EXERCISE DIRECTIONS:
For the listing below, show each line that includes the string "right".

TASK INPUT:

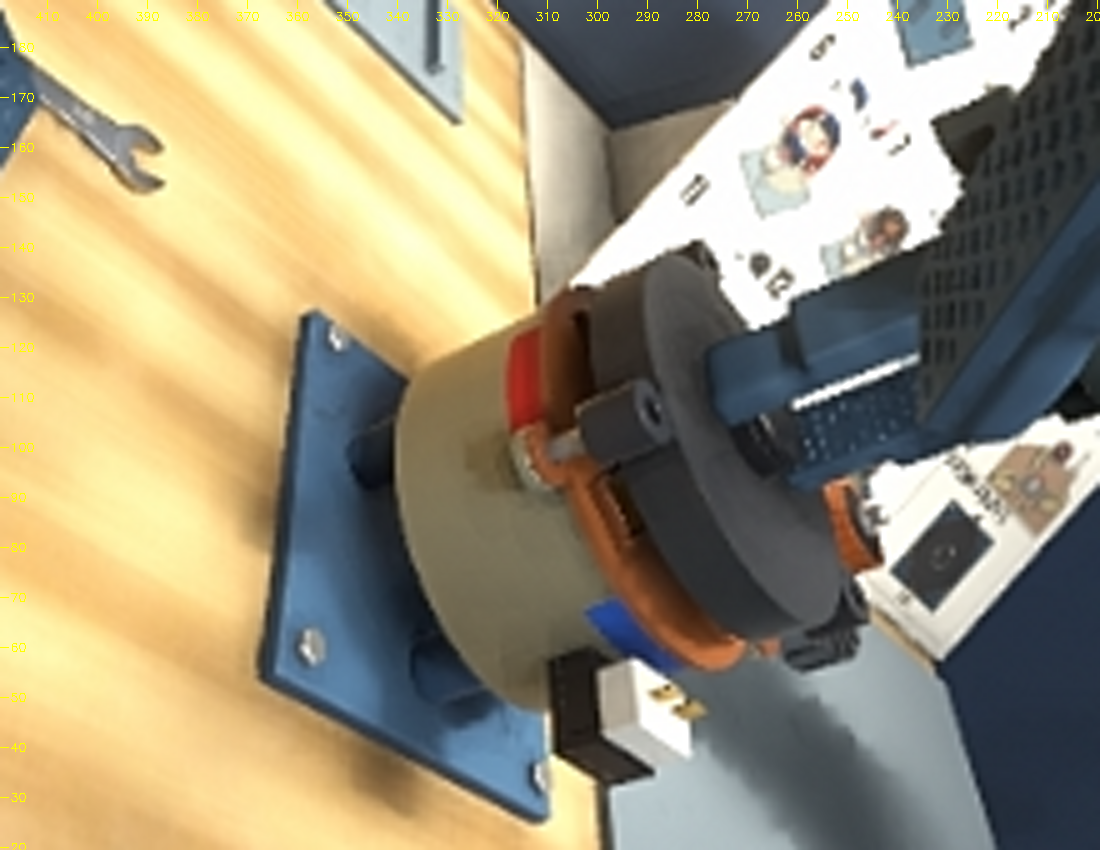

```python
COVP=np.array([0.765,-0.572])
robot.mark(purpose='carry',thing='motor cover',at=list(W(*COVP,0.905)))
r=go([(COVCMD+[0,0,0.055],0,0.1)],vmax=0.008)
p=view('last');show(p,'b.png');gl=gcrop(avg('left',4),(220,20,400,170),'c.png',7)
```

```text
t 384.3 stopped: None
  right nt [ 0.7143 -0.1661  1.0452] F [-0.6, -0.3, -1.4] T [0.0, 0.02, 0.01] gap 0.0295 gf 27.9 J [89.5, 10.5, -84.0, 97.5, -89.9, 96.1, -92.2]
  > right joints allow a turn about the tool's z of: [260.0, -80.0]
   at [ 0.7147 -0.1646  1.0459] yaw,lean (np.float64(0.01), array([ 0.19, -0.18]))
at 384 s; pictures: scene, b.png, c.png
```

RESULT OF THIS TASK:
  right nt [ 0.7143 -0.1661  1.0452] F [-0.6, -0.3, -1.4] T [0.0, 0.02, 0.01] gap 0.0295 gf 27.9 J [89.5, 10.5, -84.0, 97.5, -89.9, 96.1, -92.2]
  > right joints allow a turn about the tool's z of: [260.0, -80.0]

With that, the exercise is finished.